In this case, following restructuring plans, employees exercised their right to strike for several days. Believing that this movement was a reaction to the employer’s wrongdoing in refusing to provide staff representatives with essential information about the risks to the company’s French branch, the FEC-FO union and the strikers argued that this omission had caused intense stress and anxiety, prompting them to extend their strike. Therefore, they required the employer to pay the salaries corresponding to these days of strike.

Following the employer’s refusal, the union summoned him, by writ of May 21, 2021, to appear before the court of law in order to make him regularize the situation of his employees or former employees who participated in the strike by paying them the salary as well as the various bonuses they were deprived of as a result of this participation, and to order him to pay the FEC-FO union a damages sum in compensation for the harm caused to the collective interest of the profession.

The trial judges rejected the union’s request concerning the regularization of the sums to be paid to the employees. An appeal was lodged, again dismissing its requests. The union then appealed to the Court of Cassation, arguing that it follows from Article L. 2132-3 of the Labor Code that a union can take legal action to compel an employer to put an end to an unlawful situation. On this basis, it is admissible to request that the employer be ordered to regularize the individual situations of employees who participated in a strike in reaction to the employer’s wrongful behavior.

On this point, the French Supreme Court points out that, according to Article L.2132-3 of the Labor Code, trade unions have the right to take legal action, particularly on the basis of the collective interest of the profession they represent, whenever it has been directly or indirectly harmed. It follows from this text that a union may take legal action to have recognized the existence of an irregularity committed by the employer with regard to legal, regulatory or contractual provisions or with regard to the principle of equal treatment and request, in addition to the award of damages in compensation for the harm thus caused to the collective interest of the profession, that the employer be ordered to put an end to the irregularity observed. On the other hand, a union is not entitled to obtain a court order requiring the employer to regularize the individual situations of the employees concerned, as such an action falls within the personal freedom of each employee to defend his or her own interests.
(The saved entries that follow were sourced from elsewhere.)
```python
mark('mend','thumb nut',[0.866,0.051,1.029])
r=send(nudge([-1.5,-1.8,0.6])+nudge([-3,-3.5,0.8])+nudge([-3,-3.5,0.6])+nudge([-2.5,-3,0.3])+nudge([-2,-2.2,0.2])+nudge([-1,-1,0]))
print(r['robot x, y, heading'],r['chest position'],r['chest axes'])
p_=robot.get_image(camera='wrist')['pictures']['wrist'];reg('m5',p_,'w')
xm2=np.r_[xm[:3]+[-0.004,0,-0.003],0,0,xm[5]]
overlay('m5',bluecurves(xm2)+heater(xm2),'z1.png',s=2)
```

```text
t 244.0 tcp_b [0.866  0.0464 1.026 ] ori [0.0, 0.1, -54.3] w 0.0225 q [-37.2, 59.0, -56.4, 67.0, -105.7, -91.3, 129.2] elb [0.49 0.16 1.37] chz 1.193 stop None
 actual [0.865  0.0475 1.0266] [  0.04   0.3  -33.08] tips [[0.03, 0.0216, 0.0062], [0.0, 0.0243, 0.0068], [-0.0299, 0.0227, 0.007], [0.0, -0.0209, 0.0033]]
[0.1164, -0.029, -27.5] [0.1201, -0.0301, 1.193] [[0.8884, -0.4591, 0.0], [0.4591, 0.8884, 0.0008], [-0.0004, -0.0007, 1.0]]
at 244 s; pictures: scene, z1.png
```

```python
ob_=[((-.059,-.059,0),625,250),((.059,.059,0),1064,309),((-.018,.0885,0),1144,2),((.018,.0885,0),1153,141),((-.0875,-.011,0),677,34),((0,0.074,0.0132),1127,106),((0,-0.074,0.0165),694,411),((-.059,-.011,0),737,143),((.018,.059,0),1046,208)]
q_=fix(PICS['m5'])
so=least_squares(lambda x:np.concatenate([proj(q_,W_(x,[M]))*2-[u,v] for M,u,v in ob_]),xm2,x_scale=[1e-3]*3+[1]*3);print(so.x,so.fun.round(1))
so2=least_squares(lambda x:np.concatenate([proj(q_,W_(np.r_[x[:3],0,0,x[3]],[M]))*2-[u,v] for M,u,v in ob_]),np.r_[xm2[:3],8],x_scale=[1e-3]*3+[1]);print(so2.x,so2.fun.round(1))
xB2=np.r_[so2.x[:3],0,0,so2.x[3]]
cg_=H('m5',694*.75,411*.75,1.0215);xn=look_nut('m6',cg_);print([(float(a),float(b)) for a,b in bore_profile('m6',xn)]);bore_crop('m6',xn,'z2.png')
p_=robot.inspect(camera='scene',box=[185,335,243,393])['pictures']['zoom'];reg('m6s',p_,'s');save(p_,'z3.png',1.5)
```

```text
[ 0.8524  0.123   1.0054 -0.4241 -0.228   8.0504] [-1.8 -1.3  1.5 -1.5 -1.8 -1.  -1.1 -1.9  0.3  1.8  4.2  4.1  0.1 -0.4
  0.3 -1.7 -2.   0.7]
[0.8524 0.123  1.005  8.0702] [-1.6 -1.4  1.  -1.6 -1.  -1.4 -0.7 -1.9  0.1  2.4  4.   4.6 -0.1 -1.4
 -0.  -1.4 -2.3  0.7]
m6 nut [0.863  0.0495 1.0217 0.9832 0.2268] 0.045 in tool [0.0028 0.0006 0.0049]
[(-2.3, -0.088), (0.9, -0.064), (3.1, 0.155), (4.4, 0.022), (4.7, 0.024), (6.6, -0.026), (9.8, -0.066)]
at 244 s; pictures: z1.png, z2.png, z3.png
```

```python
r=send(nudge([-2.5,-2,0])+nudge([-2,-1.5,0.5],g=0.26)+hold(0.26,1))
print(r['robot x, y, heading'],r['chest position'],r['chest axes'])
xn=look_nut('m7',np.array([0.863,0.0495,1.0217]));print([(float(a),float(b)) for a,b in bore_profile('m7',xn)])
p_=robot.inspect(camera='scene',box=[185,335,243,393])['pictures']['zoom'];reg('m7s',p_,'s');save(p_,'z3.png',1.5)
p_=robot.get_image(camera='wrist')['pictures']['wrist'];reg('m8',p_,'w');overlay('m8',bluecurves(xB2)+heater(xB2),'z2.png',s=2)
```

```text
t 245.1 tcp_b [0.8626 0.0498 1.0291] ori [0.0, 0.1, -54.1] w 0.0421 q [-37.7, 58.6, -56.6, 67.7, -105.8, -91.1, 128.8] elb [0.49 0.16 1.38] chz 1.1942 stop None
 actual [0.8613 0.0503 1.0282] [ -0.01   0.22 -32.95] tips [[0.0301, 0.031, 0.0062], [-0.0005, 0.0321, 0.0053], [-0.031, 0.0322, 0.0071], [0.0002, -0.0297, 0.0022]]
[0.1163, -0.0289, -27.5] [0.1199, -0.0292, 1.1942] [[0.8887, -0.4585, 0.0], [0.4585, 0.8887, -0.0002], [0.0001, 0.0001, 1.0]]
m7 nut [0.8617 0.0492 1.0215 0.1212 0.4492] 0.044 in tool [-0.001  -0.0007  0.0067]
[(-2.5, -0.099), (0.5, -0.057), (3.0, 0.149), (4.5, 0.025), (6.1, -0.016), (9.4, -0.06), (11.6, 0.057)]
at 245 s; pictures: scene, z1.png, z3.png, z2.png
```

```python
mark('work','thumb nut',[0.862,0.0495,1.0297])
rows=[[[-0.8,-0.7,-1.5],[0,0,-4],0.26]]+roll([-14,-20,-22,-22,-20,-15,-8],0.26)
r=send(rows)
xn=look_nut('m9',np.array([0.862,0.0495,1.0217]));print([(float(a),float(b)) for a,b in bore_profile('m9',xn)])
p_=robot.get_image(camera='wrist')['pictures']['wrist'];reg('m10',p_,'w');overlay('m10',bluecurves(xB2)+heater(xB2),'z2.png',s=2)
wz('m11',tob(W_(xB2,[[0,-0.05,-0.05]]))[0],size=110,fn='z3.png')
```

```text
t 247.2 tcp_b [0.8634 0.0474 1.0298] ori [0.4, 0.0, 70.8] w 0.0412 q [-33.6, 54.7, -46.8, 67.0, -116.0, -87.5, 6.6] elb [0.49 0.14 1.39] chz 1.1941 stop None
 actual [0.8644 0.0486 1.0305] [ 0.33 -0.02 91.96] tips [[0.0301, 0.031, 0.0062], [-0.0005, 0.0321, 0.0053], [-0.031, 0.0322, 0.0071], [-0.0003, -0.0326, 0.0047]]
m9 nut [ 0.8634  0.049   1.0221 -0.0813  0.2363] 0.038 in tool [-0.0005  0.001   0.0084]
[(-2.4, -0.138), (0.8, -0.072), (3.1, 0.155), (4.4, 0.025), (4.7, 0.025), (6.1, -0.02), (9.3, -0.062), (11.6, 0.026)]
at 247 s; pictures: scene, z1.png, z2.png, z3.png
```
Consequently, the action aimed at ensuring that striking employees are paid the wages and various bonuses they were deprived of as a result of their participation in the strike does not constitute an action in the collective interest of the profession, since it tends to regularize the individual situations of the employees, regardless of whether they have not been named. The Court of Cassation therefore approves the appeal ruling deeming it inadmissible.

This ruling is in line with a now well-established case law aimed at clearly separating claims that actually fall within the collective interest of the profession from those that only fall within the individual freedom of employees, for which trade unions are not admissible to act (for example: Cass. soc., Apr. 20, 2023, no. 23-40.003;  Cass. Soc; Nov. 22, 2023 no. 22-14.807).